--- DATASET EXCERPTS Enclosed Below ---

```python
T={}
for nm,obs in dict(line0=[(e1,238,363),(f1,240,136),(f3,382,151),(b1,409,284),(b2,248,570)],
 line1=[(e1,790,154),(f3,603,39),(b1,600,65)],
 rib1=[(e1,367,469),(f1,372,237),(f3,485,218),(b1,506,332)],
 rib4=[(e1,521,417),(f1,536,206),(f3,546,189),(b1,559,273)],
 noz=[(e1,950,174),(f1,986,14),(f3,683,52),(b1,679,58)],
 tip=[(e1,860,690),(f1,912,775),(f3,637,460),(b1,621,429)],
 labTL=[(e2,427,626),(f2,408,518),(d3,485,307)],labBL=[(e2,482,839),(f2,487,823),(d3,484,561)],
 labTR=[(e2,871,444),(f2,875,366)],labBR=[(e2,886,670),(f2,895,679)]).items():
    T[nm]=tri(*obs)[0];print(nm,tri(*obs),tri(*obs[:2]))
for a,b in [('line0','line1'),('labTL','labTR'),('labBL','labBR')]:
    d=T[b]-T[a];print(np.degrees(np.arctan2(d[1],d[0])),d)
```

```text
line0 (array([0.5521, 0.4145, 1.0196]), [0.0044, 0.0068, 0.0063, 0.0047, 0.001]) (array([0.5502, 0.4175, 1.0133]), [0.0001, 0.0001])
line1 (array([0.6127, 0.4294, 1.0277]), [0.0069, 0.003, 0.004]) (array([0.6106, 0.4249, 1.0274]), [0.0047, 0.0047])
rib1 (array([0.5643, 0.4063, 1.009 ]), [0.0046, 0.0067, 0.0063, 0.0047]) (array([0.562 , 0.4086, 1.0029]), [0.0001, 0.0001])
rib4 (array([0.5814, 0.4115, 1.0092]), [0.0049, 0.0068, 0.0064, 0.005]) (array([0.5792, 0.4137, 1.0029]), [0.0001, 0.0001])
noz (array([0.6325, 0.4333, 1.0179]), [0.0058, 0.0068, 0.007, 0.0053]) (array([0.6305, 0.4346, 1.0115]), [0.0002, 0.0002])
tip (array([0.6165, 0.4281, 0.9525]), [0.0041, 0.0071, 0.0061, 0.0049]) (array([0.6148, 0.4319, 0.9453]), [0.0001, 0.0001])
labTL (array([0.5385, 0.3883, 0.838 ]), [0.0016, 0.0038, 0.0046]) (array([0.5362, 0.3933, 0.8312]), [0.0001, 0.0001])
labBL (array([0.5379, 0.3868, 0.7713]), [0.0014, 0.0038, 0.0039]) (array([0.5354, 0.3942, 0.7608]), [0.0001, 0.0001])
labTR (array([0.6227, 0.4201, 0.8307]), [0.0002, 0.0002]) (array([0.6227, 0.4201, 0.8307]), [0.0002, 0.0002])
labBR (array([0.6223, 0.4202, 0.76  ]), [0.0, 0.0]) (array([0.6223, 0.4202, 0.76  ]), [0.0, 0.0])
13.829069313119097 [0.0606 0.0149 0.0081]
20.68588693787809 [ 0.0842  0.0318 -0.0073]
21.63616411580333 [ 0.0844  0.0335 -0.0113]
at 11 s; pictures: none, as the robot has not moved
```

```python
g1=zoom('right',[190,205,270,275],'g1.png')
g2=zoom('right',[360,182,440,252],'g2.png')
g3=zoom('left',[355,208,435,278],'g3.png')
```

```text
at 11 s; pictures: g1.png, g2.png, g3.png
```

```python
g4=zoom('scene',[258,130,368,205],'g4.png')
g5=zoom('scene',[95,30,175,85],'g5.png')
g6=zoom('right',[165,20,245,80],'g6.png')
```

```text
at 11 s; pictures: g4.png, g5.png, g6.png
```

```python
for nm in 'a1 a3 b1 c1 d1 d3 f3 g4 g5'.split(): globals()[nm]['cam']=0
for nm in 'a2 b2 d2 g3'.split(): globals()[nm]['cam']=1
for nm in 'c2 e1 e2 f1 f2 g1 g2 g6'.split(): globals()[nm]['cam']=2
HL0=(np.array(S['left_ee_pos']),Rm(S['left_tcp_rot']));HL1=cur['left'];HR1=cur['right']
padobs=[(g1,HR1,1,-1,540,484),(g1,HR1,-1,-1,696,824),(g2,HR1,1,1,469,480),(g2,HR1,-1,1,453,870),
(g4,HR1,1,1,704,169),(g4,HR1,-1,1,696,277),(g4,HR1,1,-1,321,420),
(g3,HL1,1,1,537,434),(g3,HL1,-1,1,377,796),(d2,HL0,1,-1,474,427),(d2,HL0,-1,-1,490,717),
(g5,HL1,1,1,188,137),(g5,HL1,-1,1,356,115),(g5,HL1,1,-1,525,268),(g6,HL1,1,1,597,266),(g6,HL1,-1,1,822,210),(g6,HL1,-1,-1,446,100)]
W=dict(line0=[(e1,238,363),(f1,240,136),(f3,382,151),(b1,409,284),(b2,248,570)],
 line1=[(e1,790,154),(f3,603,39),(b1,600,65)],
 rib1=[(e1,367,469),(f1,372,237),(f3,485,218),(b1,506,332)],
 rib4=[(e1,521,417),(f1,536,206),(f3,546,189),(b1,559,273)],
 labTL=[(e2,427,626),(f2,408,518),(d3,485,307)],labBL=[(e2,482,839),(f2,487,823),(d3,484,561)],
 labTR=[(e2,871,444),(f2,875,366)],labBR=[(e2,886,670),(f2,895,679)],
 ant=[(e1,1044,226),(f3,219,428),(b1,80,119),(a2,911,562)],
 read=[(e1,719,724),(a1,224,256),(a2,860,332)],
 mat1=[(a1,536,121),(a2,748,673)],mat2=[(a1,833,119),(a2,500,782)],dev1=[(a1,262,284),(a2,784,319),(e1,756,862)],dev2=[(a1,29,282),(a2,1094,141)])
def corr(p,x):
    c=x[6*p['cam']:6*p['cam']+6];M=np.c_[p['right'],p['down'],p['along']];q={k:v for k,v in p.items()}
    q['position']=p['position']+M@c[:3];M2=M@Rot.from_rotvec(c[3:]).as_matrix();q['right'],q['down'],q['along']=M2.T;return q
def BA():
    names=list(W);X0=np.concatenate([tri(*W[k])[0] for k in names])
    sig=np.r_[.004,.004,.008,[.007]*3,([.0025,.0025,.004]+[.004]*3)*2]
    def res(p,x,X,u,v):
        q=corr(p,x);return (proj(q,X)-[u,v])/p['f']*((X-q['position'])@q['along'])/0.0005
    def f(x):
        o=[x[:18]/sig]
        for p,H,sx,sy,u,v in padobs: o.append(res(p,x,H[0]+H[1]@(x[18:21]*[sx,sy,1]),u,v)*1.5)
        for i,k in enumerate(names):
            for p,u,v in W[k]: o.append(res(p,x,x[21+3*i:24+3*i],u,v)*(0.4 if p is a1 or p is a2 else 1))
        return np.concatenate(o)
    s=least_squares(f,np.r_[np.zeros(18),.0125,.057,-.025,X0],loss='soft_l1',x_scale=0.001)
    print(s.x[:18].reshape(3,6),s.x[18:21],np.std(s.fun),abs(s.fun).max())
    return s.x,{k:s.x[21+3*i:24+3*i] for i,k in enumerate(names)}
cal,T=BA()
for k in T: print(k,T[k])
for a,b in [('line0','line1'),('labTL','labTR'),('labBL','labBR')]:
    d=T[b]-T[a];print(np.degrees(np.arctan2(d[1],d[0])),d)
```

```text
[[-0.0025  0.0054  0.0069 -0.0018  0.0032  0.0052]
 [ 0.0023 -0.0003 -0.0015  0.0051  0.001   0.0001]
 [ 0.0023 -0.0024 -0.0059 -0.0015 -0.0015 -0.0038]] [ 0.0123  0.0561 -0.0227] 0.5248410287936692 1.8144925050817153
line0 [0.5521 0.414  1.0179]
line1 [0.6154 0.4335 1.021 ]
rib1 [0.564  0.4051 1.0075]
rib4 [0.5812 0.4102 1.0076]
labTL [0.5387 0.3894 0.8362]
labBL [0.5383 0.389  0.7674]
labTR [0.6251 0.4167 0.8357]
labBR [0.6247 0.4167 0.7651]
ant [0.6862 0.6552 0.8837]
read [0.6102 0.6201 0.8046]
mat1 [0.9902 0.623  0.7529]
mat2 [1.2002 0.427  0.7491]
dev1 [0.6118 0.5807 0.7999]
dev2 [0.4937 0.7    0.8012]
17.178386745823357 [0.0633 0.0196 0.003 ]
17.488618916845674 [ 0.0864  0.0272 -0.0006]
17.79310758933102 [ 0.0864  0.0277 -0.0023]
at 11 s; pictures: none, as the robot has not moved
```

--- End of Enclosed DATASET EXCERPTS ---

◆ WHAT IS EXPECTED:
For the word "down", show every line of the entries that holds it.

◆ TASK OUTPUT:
    c=x[6*p['cam']:6*p['cam']+6];M=np.c_[p['right'],p['down'],p['along']];q={k:v for k,v in p.items()}
    q['position']=p['position']+M@c[:3];M2=M@Rot.from_rotvec(c[3:]).as_matrix();q['right'],q['down'],q['along']=M2.T;return q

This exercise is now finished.